Lately, we’ve been fielding a lot of interest in custom Retrieval Augmented Generation (RAG) systems. And honestly, it’s easy to see why. RAG systems are incredibly flexible tools for injecting up-to-date, domain-specific knowledge into AI responses for answering questions, generating content, analyzing internal data, or any other task that’s primarily completed by producing an artifact.
Still, it’s worth asking, “If I can buy a RAG system as a service, why would I ever spend the time, effort, and money to build one?”
To answer that question, let’s take a high-level tour of how RAG systems work, why they’re so powerful, and where customization can meaningfully impact the performance of the overall system.
RAG in Plain English
RAG, short for Retrieval Augmented Generation, is a technique that helps large language models (LLMs) stay grounded in the right context. It’s like giving the model an open-book test: instead of relying only on what it was trained on months ago, the system pulls in relevant, up-to-date material from your own knowledge base. Then it asks the model to generate a response based on that.
Key Ingredients
To understand how RAG works, let’s define a few terms:
- The Prompt: What the user wants: a question answered, a document summarized, an image described.

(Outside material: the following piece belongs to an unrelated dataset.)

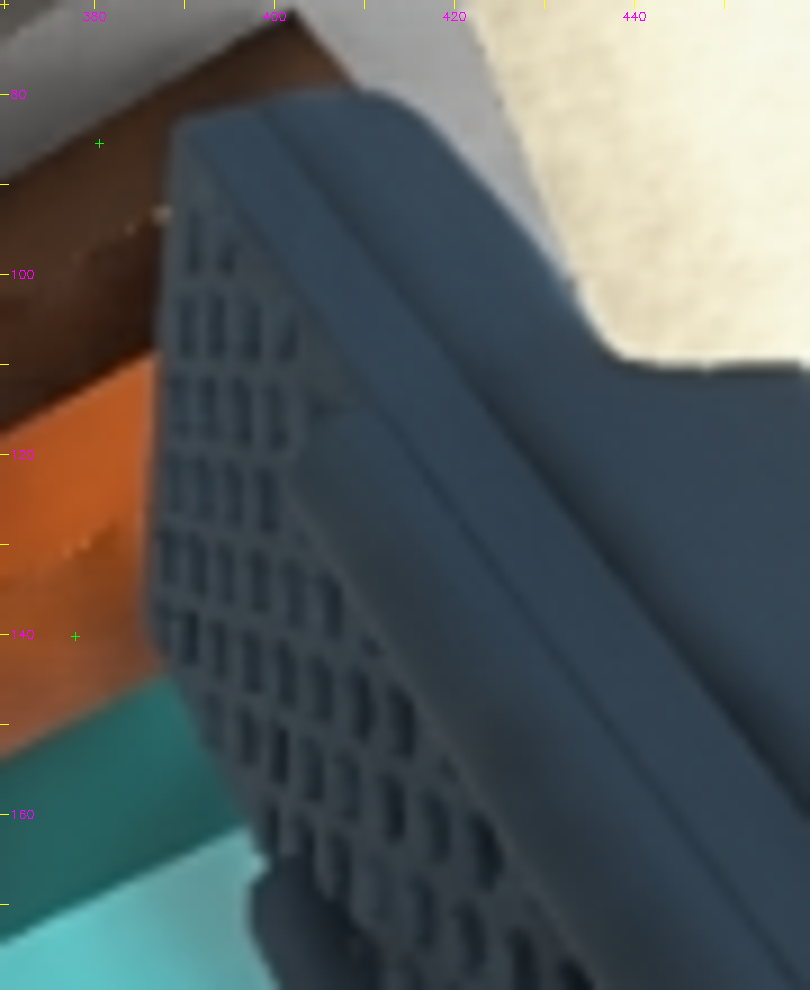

- All Documents: Your full corpus, including policies, project docs, Slack transcripts, meeting notes, you name it.
- Relevant Documents: A filtered subset that actually applies to the prompt at hand.
- The LLM: The AI engine doing the generation, taking both prompt and context as input.
- The Response: The model’s response to the user’s prompt given the critical context provided by the documents in the corpus.
The General Flow
Here’s the basic lifecycle of a RAG interaction:
- A user makes a request (“What’s our PTO policy?” or “Summarize last quarter’s compliance changes.”)
- The system searches the document corpus for relevant context.
- It packages the query and those documents into a prompt for the LLM.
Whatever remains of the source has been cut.